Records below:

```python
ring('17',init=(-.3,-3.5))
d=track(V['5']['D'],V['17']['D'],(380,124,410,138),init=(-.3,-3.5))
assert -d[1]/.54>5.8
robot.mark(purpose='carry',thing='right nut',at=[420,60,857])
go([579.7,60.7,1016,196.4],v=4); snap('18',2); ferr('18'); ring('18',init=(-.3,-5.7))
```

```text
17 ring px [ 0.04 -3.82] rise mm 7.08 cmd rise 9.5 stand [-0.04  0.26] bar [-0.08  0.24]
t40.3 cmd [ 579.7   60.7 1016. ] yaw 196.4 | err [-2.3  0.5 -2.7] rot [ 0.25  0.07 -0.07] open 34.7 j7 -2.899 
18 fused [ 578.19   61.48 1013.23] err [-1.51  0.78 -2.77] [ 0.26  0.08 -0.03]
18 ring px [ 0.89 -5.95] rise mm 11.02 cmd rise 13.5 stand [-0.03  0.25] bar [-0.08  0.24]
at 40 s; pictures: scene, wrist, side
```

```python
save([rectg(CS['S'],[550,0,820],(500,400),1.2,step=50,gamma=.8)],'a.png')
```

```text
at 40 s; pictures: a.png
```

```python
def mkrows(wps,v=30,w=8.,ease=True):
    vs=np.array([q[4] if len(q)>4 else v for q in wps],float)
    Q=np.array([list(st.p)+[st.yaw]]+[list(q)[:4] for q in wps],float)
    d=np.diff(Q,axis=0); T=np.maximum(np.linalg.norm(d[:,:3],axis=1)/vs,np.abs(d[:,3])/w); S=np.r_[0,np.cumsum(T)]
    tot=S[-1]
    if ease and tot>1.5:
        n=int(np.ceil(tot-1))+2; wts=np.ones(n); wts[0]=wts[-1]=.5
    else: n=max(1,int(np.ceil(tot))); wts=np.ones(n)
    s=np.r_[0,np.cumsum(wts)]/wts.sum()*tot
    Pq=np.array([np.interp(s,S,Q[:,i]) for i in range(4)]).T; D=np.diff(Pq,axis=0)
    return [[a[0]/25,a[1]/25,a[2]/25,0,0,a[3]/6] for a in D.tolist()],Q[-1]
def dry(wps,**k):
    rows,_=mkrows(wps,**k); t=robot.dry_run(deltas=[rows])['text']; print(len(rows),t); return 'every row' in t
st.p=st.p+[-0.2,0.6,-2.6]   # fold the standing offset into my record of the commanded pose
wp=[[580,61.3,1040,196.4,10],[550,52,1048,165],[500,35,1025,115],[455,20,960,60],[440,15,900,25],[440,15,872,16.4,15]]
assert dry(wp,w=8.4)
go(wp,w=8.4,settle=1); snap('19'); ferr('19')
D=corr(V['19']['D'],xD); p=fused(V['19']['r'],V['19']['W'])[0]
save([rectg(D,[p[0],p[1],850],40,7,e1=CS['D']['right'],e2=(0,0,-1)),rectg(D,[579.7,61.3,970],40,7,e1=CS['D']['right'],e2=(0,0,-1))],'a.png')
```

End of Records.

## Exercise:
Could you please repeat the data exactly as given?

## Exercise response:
```python
ring('17',init=(-.3,-3.5))
d=track(V['5']['D'],V['17']['D'],(380,124,410,138),init=(-.3,-3.5))
assert -d[1]/.54>5.8
robot.mark(purpose='carry',thing='right nut',at=[420,60,857])
go([579.7,60.7,1016,196.4],v=4); snap('18',2); ferr('18'); ring('18',init=(-.3,-5.7))
```

```text
17 ring px [ 0.04 -3.82] rise mm 7.08 cmd rise 9.5 stand [-0.04  0.26] bar [-0.08  0.24]
t40.3 cmd [ 579.7   60.7 1016. ] yaw 196.4 | err [-2.3  0.5 -2.7] rot [ 0.25  0.07 -0.07] open 34.7 j7 -2.899 
18 fused [ 578.19   61.48 1013.23] err [-1.51  0.78 -2.77] [ 0.26  0.08 -0.03]
18 ring px [ 0.89 -5.95] rise mm 11.02 cmd rise 13.5 stand [-0.03  0.25] bar [-0.08  0.24]
at 40 s; pictures: scene, wrist, side
```

```python
save([rectg(CS['S'],[550,0,820],(500,400),1.2,step=50,gamma=.8)],'a.png')
```

```text
at 40 s; pictures: a.png
```

```python
def mkrows(wps,v=30,w=8.,ease=True):
    vs=np.array([q[4] if len(q)>4 else v for q in wps],float)
    Q=np.array([list(st.p)+[st.yaw]]+[list(q)[:4] for q in wps],float)
    d=np.diff(Q,axis=0); T=np.maximum(np.linalg.norm(d[:,:3],axis=1)/vs,np.abs(d[:,3])/w); S=np.r_[0,np.cumsum(T)]
    tot=S[-1]
    if ease and tot>1.5:
        n=int(np.ceil(tot-1))+2; wts=np.ones(n); wts[0]=wts[-1]=.5
    else: n=max(1,int(np.ceil(tot))); wts=np.ones(n)
    s=np.r_[0,np.cumsum(wts)]/wts.sum()*tot
    Pq=np.array([np.interp(s,S,Q[:,i]) for i in range(4)]).T; D=np.diff(Pq,axis=0)
    return [[a[0]/25,a[1]/25,a[2]/25,0,0,a[3]/6] for a in D.tolist()],Q[-1]
def dry(wps,**k):
    rows,_=mkrows(wps,**k); t=robot.dry_run(deltas=[rows])['text']; print(len(rows),t); return 'every row' in t
st.p=st.p+[-0.2,0.6,-2.6]   # fold the standing offset into my record of the commanded pose
wp=[[580,61.3,1040,196.4,10],[550,52,1048,165],[500,35,1025,115],[455,20,960,60],[440,15,900,25],[440,15,872,16.4,15]]
assert dry(wp,w=8.4)
go(wp,w=8.4,settle=1); snap('19'); ferr('19')
D=corr(V['19']['D'],xD); p=fused(V['19']['r'],V['19']['W'])[0]
save([rectg(D,[p[0],p[1],850],40,7,e1=CS['D']['right'],e2=(0,0,-1)),rectg(D,[579.7,61.3,970],40,7,e1=CS['D']['right'],e2=(0,0,-1))],'a.png')
```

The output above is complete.